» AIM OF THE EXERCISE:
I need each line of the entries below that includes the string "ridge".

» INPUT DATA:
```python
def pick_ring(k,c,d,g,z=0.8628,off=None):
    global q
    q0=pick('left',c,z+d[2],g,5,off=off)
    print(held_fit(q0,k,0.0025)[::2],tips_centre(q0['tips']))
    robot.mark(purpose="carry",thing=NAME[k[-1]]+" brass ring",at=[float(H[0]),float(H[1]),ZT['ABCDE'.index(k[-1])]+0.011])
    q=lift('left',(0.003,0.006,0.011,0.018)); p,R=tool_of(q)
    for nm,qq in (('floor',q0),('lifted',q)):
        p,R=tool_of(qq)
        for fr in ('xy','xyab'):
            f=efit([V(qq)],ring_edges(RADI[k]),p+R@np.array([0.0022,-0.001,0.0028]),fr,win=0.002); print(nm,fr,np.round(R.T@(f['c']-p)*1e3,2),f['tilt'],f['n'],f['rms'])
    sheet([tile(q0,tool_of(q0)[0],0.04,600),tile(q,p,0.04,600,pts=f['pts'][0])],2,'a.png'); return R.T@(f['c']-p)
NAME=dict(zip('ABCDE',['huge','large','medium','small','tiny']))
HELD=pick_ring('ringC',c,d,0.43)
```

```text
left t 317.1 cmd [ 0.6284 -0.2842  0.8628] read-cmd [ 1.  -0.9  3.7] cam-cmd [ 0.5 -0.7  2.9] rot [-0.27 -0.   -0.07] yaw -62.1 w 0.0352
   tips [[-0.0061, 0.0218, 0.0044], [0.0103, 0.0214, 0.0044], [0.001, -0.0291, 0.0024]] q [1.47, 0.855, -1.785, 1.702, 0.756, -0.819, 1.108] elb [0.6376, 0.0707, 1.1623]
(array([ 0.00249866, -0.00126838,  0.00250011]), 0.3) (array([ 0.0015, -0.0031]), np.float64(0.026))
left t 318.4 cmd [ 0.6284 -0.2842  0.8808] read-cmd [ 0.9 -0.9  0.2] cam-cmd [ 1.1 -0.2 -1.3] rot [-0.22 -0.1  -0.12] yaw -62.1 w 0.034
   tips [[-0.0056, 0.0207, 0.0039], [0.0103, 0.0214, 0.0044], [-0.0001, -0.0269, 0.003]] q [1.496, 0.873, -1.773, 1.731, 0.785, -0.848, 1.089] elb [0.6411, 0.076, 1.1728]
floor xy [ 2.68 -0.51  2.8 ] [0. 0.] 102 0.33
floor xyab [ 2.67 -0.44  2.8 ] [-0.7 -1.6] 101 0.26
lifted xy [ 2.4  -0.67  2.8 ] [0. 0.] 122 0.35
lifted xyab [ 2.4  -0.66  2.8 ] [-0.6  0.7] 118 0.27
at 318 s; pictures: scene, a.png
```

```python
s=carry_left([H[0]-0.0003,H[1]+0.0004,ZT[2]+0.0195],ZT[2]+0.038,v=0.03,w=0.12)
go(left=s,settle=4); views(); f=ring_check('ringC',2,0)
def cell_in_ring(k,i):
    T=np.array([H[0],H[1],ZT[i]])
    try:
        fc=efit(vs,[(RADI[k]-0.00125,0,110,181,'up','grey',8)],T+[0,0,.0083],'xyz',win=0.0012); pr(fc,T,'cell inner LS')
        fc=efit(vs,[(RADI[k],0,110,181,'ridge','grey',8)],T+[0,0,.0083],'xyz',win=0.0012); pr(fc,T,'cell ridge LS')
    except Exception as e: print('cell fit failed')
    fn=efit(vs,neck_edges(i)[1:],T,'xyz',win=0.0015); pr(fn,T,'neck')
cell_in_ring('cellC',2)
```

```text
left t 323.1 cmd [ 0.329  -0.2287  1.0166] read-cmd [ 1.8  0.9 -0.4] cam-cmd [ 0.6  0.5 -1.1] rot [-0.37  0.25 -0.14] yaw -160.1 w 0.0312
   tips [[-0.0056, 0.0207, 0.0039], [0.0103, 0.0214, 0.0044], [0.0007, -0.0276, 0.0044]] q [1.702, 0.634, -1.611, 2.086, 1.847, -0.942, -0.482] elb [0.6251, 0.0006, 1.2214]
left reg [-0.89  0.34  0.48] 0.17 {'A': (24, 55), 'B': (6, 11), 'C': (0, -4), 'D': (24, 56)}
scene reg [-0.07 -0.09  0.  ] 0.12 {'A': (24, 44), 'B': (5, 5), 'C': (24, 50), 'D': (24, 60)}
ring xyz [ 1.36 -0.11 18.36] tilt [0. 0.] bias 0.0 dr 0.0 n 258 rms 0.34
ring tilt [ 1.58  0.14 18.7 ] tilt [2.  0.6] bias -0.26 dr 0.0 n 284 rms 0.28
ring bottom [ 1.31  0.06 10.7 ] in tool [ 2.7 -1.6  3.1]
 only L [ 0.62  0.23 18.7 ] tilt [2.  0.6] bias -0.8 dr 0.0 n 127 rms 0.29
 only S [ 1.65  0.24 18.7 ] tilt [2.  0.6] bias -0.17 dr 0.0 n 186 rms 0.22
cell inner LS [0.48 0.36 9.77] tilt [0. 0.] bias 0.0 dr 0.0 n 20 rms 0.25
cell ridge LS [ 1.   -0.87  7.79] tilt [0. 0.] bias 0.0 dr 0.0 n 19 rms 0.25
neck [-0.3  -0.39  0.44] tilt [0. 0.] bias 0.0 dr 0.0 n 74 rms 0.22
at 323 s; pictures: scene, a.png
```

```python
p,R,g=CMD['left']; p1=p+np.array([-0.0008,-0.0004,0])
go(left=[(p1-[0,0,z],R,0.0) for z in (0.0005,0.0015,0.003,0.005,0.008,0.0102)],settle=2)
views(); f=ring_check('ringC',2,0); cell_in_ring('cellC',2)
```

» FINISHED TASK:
        fc=efit(vs,[(RADI[k],0,110,181,'ridge','grey',8)],T+[0,0,.0083],'xyz',win=0.0012); pr(fc,T,'cell ridge LS')
cell ridge LS [ 1.   -0.87  7.79] tilt [0. 0.] bias 0.0 dr 0.0 n 19 rms 0.25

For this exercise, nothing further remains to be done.